Здесь, на Клинском проспекте, почему-то всегда было тихо. Как нарочно, за домом отгородили пустырь для застройки. Но строительство так и не начали. И забор охранял пустоту. Пустота заполняла квартиру.

Иногда приходил посыльный с пакетом. Большей частью от Боткина. С фруктами или лекарством. Возвращалась с покупками горничная. Очень редко являлся смущенный своим поручением делегат от каких-нибудь курсов. Уговаривал ехать на уже начинавшийся благотворительный вечер. Стрепетова знала причину его смущения. Ей предлагали заменить заболевшего модного тенора или не пожелавшую выступить капризную примадонну.

И все-таки она соглашалась. Больная. Через час после приступа рвоты, — а рвало ее уже давно желчью. И читала с эстрады Некрасова. Или «Песню о Соколе» Горького. И в эти часы забывала о боли.

Даже если она выступала в концерте случайно, нежданно, молодежь, не видавшая ее на сцене и знавшая ее имя только понаслышке, вверялась ей, как когда-то вверялся зрительный зал. Но потом о ней опять забывали.

Она уставала от тишины. Никогда ей не приходилось так много думать. Она жила чувствами, почти не сверяясь с рассудком. Она наживала врагов с такой быстротой, что было неясно, как многие (вернее, совсем немногие, но уж зато настоящие) друзья сохранили ей верность. Она часто отталкивала людей даже близких своей нетерпимостью.

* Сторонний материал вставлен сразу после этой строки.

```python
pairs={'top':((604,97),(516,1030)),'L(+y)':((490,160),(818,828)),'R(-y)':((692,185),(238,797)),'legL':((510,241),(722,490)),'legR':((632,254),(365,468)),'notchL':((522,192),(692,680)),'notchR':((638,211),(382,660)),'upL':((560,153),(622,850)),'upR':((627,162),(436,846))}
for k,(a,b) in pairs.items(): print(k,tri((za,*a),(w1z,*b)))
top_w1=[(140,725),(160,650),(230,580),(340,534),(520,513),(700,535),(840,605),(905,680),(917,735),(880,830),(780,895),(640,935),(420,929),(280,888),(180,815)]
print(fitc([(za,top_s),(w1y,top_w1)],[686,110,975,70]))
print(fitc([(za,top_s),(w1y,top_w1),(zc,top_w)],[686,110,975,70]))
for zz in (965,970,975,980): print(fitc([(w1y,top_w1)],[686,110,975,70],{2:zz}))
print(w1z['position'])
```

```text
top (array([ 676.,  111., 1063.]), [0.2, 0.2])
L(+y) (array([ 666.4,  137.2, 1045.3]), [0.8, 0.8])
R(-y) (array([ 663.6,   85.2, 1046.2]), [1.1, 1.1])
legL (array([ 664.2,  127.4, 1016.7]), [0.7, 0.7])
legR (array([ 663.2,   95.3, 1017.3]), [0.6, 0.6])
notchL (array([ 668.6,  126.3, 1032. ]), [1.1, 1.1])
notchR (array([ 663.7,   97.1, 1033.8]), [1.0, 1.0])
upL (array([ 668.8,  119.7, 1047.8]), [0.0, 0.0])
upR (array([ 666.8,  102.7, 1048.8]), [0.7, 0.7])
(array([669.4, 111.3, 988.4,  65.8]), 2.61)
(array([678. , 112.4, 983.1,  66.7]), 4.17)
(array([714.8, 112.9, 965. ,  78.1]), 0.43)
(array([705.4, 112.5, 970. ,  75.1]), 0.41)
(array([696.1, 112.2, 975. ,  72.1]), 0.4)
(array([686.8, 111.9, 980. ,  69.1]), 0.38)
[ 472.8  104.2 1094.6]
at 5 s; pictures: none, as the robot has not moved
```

Ее вспыльчивость не знала границ. В ярости она могла оскорбить человека смертельно.

Не потому ли она осталась одна?

В Петербурге жил Писарев. У него была другая жена. Анненкова-Бернар, писательница и актриса. Стрепетова к ее профессии относилась скептически. Она знала, что все равно Писарев был ей по-своему предан. Но хотя они пять лет после его переезда в Петербург работали одновременно в Александринском театре, она не допускала его забот и отвергала дружбу. Она не могла перейти через рубеж, проложенный той давней его изменой. Ее непримиримость была тяжела и ей, и Писареву, и сыну. Маша, очень привязанная к отчиму, переписывалась с ним тайно. И только когда Писарев тяжело заболел, Стрепетова поехала к нему. С тех пор их отношения как-то наладились.

Теперь в ней не было к нему неприязни, но и не было близости. И Маша не была ей близка. То, что дочь уехала в другой город, не огорчало Стрепетову. А мешало только чувство своей неправоты и несправедливости. Она знала, что Маша несчастлива, и знала свою вину перед ней.

Но и Виссарион, самый любимый из всех, тоже ведь не был счастлив, хотя все у него шло как будто отлично. Учился он легко. Везде получал отличия. И в гимназии, и когда кончал университет, и на специальных дипломатических курсах. Кончил их с блеском и стал дипломатом. Сейчас он работал в русском посольстве в Константинополе и звал мать к себе, как она говорила, в «туретчину». Но счастлив он все-таки не был.

Еще когда он учился в университете, он влюбился. Глубоко. Сильно. И очень хотел жениться. Стрепетова восстала. Она боялась, что рухнет все будущее ее сына. Что женитьба свяжет его, помешает учиться. Он сначала протестовал, но сдался. Он слишком любил мать и во всем привык подчиняться ей. Она успокоилась.